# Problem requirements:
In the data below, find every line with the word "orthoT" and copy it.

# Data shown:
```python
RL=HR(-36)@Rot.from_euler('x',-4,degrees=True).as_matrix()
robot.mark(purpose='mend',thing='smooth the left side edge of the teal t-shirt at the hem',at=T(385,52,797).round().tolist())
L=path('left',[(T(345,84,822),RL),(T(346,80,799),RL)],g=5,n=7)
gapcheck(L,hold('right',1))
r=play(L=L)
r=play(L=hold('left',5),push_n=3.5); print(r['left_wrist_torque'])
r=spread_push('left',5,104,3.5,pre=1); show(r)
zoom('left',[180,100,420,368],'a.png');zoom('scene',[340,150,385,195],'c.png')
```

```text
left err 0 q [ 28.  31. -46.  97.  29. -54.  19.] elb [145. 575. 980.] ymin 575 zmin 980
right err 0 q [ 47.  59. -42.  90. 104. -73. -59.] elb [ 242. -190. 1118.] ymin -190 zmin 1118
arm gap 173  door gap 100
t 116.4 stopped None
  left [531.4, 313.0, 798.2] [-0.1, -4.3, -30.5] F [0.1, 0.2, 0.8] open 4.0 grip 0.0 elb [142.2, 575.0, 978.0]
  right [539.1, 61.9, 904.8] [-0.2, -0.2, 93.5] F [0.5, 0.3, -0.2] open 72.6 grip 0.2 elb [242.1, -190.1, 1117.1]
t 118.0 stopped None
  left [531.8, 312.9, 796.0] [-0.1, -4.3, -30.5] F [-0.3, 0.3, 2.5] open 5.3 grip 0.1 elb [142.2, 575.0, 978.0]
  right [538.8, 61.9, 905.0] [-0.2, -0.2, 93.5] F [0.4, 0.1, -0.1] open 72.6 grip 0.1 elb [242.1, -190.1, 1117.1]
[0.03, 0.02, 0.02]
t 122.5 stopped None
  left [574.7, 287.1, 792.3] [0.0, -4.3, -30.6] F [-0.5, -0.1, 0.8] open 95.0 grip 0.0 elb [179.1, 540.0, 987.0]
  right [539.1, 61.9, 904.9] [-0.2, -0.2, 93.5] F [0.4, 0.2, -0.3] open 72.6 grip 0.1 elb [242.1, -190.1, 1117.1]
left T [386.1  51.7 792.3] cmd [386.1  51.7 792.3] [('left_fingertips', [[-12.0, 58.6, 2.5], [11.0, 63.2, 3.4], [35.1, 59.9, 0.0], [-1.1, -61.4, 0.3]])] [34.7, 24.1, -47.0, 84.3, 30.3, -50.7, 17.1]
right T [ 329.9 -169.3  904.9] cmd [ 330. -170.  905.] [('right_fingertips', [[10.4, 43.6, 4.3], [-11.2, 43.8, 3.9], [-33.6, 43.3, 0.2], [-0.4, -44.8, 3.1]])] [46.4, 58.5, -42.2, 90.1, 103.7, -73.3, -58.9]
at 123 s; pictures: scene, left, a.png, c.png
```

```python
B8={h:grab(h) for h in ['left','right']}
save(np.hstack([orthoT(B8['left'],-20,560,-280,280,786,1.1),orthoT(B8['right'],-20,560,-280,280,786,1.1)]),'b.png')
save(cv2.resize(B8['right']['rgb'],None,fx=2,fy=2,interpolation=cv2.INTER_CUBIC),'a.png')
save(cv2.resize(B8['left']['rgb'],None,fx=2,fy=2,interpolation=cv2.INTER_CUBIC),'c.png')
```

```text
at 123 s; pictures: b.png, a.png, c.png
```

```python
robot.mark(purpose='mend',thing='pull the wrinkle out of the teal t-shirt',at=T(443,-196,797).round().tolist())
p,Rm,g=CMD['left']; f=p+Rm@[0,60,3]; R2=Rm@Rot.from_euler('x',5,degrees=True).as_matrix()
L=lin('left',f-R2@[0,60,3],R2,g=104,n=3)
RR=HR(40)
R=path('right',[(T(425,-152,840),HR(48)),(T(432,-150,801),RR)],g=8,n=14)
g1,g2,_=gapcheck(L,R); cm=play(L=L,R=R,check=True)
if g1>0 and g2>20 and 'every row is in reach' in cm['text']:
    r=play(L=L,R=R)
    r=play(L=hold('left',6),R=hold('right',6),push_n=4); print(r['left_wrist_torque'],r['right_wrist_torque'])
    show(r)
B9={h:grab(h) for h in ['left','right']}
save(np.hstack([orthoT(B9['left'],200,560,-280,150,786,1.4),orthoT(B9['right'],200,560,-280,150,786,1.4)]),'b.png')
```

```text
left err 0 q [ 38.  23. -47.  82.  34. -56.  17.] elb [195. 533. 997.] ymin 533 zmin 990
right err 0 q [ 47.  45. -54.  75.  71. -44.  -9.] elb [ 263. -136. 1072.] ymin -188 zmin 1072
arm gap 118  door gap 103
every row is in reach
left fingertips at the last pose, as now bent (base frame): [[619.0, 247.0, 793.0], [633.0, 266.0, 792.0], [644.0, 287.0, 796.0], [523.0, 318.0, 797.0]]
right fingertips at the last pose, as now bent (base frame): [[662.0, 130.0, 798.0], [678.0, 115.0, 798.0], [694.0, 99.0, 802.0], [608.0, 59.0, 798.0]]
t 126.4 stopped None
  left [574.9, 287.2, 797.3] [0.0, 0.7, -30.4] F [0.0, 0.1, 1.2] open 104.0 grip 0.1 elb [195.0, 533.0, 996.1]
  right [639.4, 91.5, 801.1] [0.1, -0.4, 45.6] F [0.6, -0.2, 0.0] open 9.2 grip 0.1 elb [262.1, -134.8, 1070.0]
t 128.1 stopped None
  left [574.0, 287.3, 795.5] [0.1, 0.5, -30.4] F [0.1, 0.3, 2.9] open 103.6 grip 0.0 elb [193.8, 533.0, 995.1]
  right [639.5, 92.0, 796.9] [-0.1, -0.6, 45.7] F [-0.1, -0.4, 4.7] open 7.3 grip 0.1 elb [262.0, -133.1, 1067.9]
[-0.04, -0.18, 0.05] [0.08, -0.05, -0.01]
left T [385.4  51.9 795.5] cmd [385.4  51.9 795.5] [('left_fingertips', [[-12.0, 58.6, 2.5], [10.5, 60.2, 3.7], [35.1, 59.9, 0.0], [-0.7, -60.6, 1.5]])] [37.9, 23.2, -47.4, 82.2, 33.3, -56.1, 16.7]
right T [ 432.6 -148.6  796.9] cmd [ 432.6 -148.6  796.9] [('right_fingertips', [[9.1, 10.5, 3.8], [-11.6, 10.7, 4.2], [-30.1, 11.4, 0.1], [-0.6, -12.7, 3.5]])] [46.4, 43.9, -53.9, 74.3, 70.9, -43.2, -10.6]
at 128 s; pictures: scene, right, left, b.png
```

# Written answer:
save(np.hstack([orthoT(B8['left'],-20,560,-280,280,786,1.1),orthoT(B8['right'],-20,560,-280,280,786,1.1)]),'b.png')
save(np.hstack([orthoT(B9['left'],200,560,-280,150,786,1.4),orthoT(B9['right'],200,560,-280,150,786,1.4)]),'b.png')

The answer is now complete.